For a variety of reasons, the conflicts that flourished with Mitch are now even more visible: refugees against the central and municipal governments; those unaffected against the refugees; those not badly affected by the hurricane but permanently "affected" by poverty and with no land security against the rich; and Church representatives siding with the refugees against government institutions and the police. The reverberations of these tensions are felt in the government itself, where there are even contradictions within the Reconstruction Cabinet. The forced resignation of the foreign relations minister was just one consequence of the undercurrents of tension that Hurricane Mitch brought with it.

Organized crime: Kidnappings

Along with the wave of protests, some violent, over the lack of housing in the country's main cities, there has also been an outbreak of organized crime in January. Particularly worrying was a spate of three kidnappings, the crime that most terrifies the private business sector. The first of these took place in San Pedro Sula, where the victim was Ana Paola Castillo, wife of a judge and daughter of an independent banana grower. The second victim was a bread manufacturer from Tegucigalpa who met a tragic end despite the fact that his relatives paid a ransom of a million lempiras. The third, a trader from San Pedro Sula, was released the same day he was kidnapped in a high-risk police operation.

The private business world reacted with a march in solidarity with the victims and against kidnappings. Some 500 people marched through the streets of San Pedro Sula before celebrating a mass in the Cathedral where they prayed for the release of Ana Paola.

Join a gang or emigrate

Faced with inflation (12.8% in 1997 and 15.7% last year), unemployment, the lack of housing (the shortage of 800,000 in 1998 has now risen to one million), the scarcity of money and the cultural commotion caused by the disaster, Hondurans are increasingly resorting to two illegal socioeconomic alternatives: gang activities and emigration north. The ever more desperate demand for housing and the influence of organized crime make the gangs seem an attractive choice. By demanding housing they confront the government, destabilizing and intimidating it. Through kidnappings they directly hurt and terrify business society and scare off investment. This also destabilizes the government, albeit indirectly. Now there is also inter-gang violence in the poor neighborhoods, which is affecting the poorest sectors.

The migration towards the north has accelerated. In December 1998, some 5,900 illegal immigrants, the majority of them Honduran, were caught in Mexico, over twice the number caught in December 1997. Two main reasons are behind this migratory avalanche: high unemployment levels in Honduras have been pressuring citizens to leave, and they have been attracted to the United States following the suspension of the deportation of Hondurans decreed by the Clinton government in the wake of the hurricane. The decree promised "temporary protection" for 18 months to 300,000 Central Americans who were illegally residing in the United States.

Criticism of the Citizens' Forum

Right from the beginning, the government reacted to the catastrophe by centralizing power, and has continued to do so. The passage of laws has been facilitated by a weak and somnolent parliament, allowing the government to legally establish a small Reconstruction Cabinet to which it has named people of the President's full political confidence. Even other tendencies within the Liberal Party itself have found themselves excluded.

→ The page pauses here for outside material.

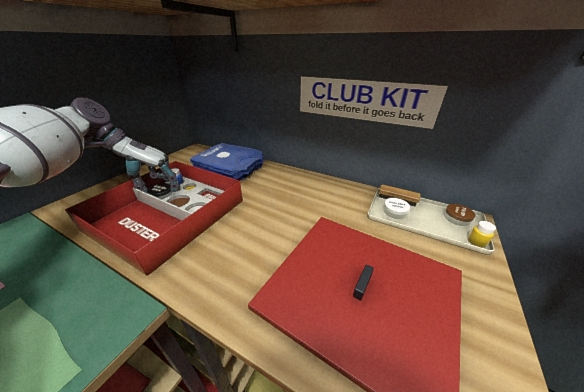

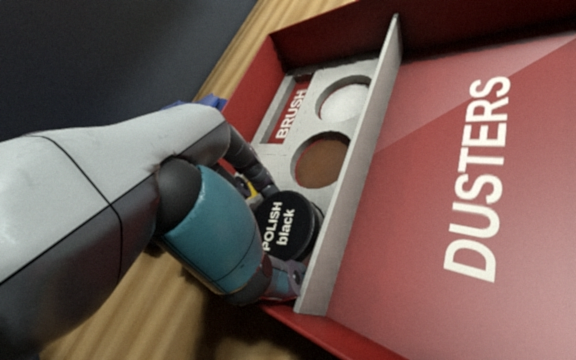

The first public reflections on the political and institutional situation and the reconstruction process have now taken place. First in Tegucigalpa and then in San Pedro Sula, a Citizens' Forum invited critics of the present government to put forward their views and then published a final communiqué in which it made some very strong recommendations to the government. According to the Forum, the risks of the current political process are "the restoration of authoritarianism promoted by the Executive Branch's centralizing and concentrating style; the absence of any pro-active, integrating and visionary capacity in the Executive Branch that would enable it to propose a reconstruction and transformation plan for the country to Honduran society and the international aid community; the reduction of the Legislative Branch's independence; the growing exclusion of civil society; evidence that the political class wants to reform the Constitution to facilitate presidential continuism or reelection; an alarming reduction in the media's critical capacity due to direct or indirect and open or hidden co-optation by the branches of the state, and the executive branch in particular.¼ "
In the Tegucigalpa forum, Víctor Meza, who was a close adviser to President Carlos Flores before he took office, commented that "reconstruction without the participation of the citizenry does not guarantee the country's democratization or allow for transparency."

Government: Neither money nor land

The government's response was not long in coming. First to speak out was Minister of the Presidency and Reconstruction Cabinet coordinator Gustavo Alfaro. Then came the turn of the President himself.

In an interview, Alfaro said that the state lacked money and land to resolve the most sensitive bottleneck at the moment— housing. He added that the government only owned the land on which public buildings have been built and that most of the old common or municipal land has been sold off to private individuals. He recognized that housing is a priority but explained that the state can only legally buy land at its tax registry price and nobody is willing to sell at those rates. Recognizing the judicial branch's ineffectiveness and dependence on capital, he said that, although they could recur to the Forcible Expropriation Law, previous experiences in that area had been "terrible" because the owners appeal at all possible levels of the legal system, time passes and nothing gets done. In his opinion refugees do not want to go to the macro-shelters because they are hoping to be given a house.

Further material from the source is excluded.